Who Put That Hair in My Toothbrush?
- First edition
- Author: Jerry Spinelli
- Language: English
- Genre: Young adult
- Published: 1984 (Little, Brown)
- Publication place: United States
- Media type: Print (hardback & paperback)
- Pages: 220 pp
- ISBN: 0-316-80687-0
- OCLC: 49190573
- LC Class: PZ7.S75663 Wh 2004

= Who Put That Hair in My Toothbrush? =

Novel by Jerry Spinelli

Who Put That Hair in My Toothbrush? is a 1984 young adult novel written by Jerry Spinelli.

==Plot summary==

The story starts by having chapters between a girl named Megin and her brother Greg, who are in the 7th and 9th grade, respectively.
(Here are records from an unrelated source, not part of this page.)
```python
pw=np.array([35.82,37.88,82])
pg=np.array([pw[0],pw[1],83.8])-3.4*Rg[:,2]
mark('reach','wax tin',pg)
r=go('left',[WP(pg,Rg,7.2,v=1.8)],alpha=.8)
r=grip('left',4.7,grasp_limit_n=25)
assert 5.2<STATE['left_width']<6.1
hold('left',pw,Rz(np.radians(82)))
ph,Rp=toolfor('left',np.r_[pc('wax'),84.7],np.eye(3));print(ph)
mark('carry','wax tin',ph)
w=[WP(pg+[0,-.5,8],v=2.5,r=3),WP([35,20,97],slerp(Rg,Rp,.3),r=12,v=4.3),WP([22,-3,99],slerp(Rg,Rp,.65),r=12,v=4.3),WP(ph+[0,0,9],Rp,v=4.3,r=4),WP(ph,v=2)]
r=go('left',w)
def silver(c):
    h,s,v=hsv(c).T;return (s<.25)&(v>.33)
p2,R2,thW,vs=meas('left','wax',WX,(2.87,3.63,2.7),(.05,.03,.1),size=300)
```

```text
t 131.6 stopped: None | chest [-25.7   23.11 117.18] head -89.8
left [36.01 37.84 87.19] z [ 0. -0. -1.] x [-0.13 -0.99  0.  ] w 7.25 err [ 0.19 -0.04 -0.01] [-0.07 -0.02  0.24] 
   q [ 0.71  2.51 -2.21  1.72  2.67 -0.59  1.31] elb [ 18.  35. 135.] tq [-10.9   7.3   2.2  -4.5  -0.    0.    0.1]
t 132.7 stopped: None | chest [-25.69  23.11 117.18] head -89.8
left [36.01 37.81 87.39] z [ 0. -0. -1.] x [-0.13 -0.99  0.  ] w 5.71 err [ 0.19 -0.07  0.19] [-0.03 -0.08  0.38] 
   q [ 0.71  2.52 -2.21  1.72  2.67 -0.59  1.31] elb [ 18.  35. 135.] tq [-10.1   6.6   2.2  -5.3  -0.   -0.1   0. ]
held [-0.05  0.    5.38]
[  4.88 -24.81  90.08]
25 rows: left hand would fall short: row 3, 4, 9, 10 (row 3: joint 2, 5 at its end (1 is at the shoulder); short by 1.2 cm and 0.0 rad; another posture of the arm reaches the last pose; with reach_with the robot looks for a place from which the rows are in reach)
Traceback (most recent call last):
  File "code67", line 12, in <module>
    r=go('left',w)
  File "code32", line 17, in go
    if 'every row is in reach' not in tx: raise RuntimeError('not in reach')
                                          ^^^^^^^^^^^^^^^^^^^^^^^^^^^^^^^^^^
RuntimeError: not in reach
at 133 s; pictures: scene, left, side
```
The book follows their various arguments and misadventures while exploring the thorny issue of sibling rivalry, giving both sibling's very own perspective on their disagreements and thoughts.
For Greg, the story follows his love life, and how he struggles between the choice of two girls, while Megin's story mainly follows her new relationship with Emile and Zoe, which are two of Megin's new friends.

==Background and release==
- The characters Megin and Greg are based on Spinelli's real life children Molly and Jeffery.
- Leo Borlock, who would later be the narrator in Stargirl is mentioned in this novel as a person who everyone goes to for advice.
- There are three main book covers for this book.